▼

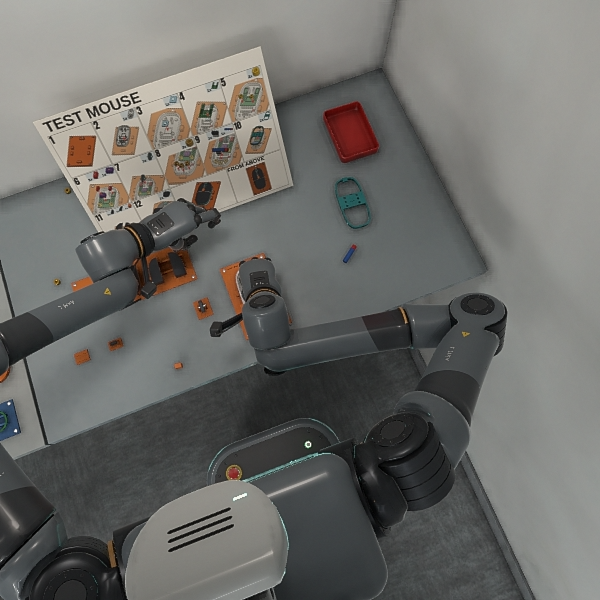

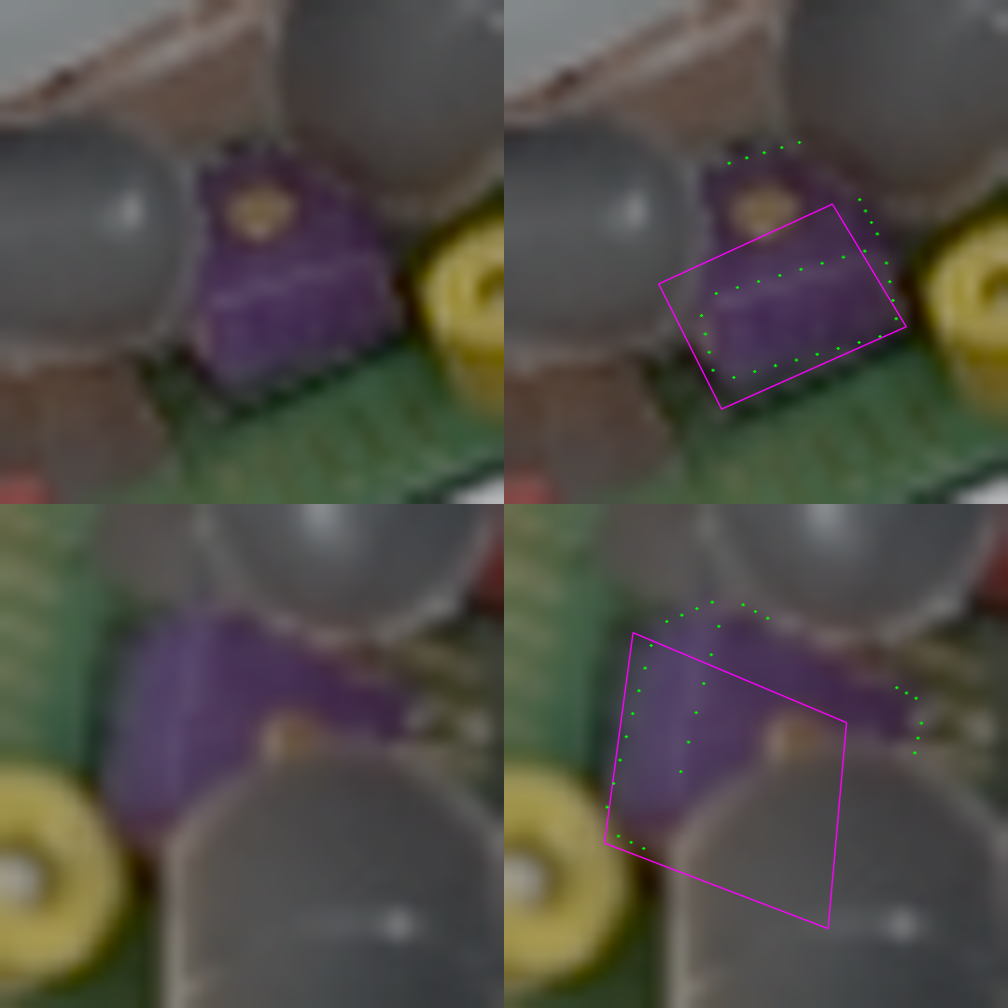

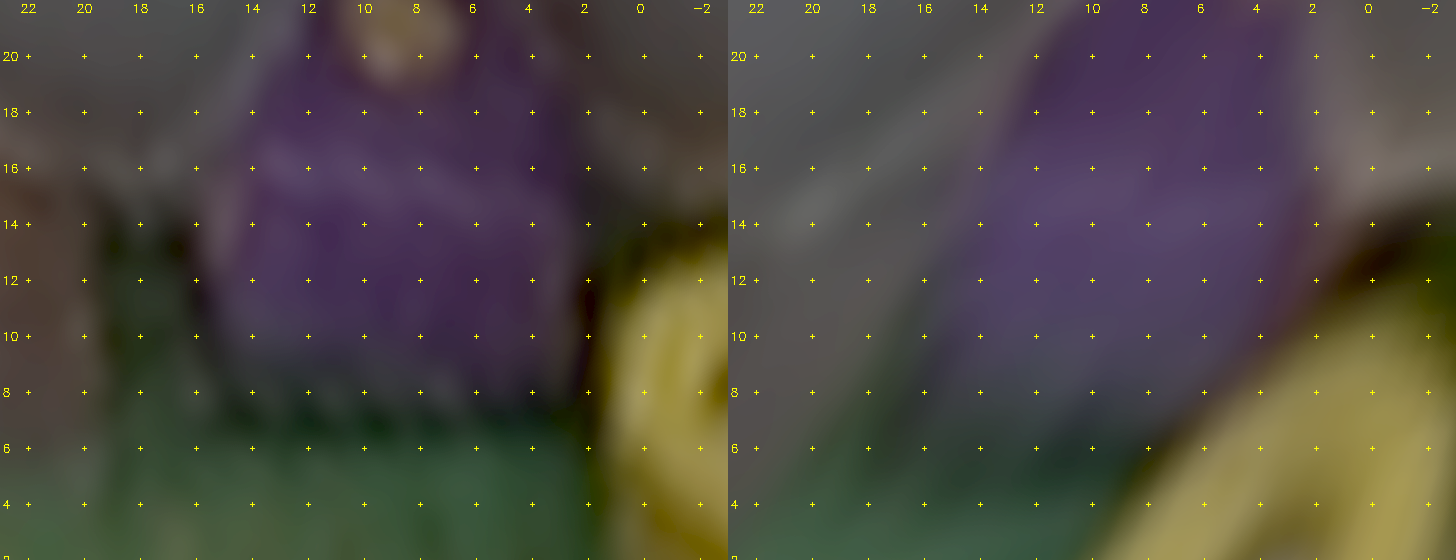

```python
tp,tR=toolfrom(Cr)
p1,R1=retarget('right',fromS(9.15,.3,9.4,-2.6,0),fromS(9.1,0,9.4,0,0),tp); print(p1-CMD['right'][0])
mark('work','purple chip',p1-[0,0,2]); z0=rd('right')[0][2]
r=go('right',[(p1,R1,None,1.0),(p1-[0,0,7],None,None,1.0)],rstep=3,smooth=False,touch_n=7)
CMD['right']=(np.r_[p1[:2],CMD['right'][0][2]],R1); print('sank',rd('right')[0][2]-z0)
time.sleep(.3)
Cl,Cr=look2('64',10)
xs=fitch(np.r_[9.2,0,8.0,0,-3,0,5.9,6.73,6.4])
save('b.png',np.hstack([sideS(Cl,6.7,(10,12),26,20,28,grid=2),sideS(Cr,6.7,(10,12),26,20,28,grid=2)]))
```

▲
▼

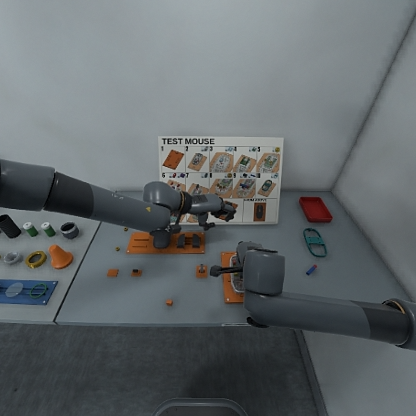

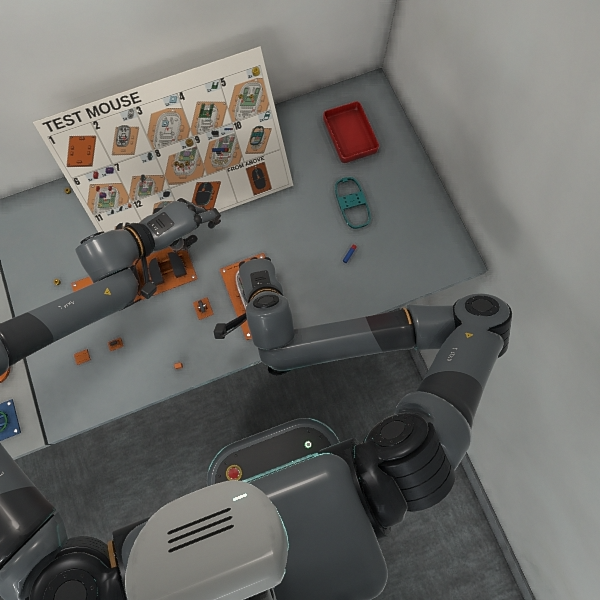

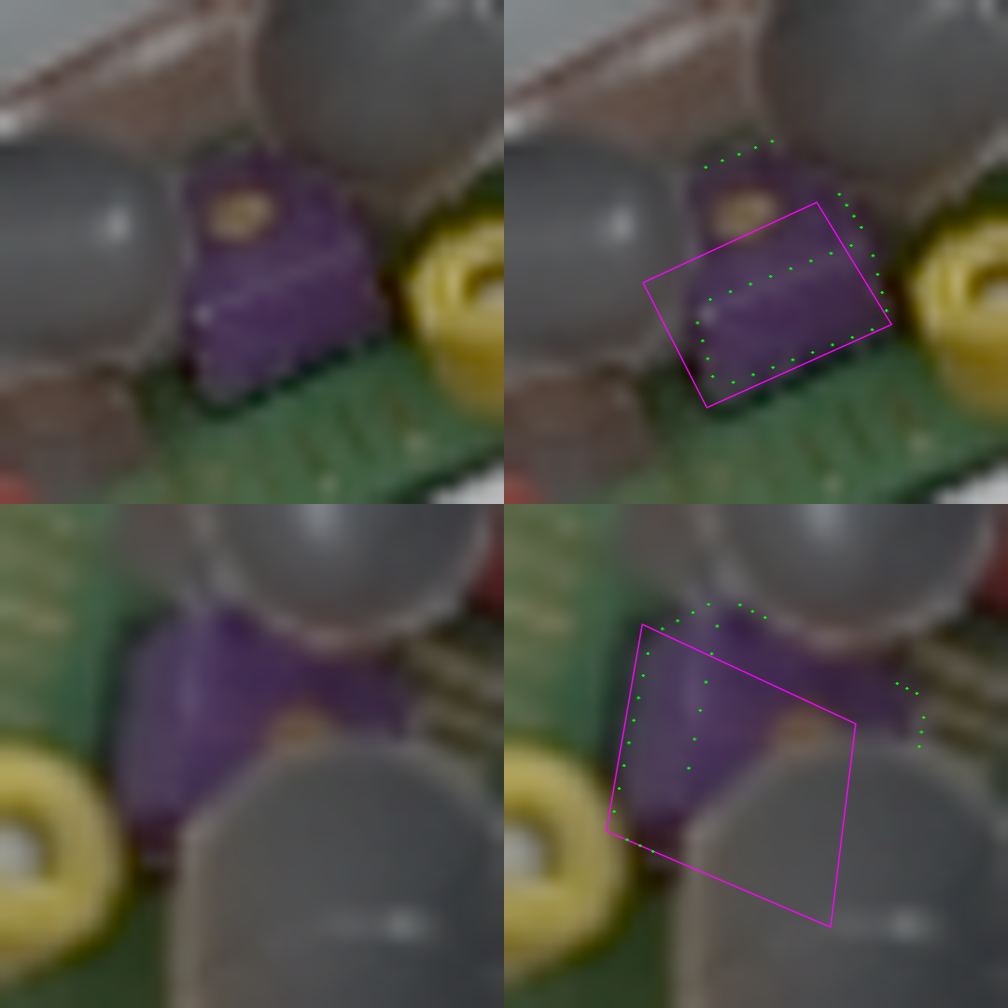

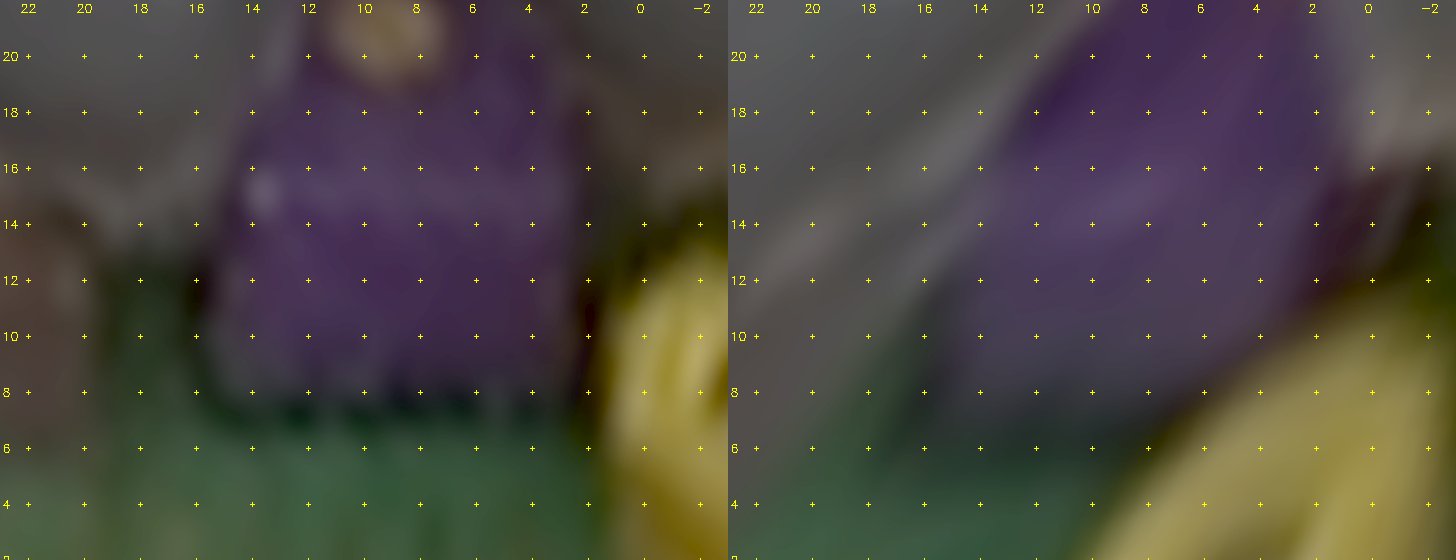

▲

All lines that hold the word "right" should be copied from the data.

p1,R1=retarget('right',fromS(9.15,.3,9.4,-2.6,0),fromS(9.1,0,9.4,0,0),tp); print(p1-CMD['right'][0])
mark('work','purple chip',p1-[0,0,2]); z0=rd('right')[0][2]
r=go('right',[(p1,R1,None,1.0),(p1-[0,0,7],None,None,1.0)],rstep=3,smooth=False,touch_n=7)
CMD['right']=(np.r_[p1[:2],CMD['right'][0][2]],R1); print('sank',rd('right')[0][2]-z0)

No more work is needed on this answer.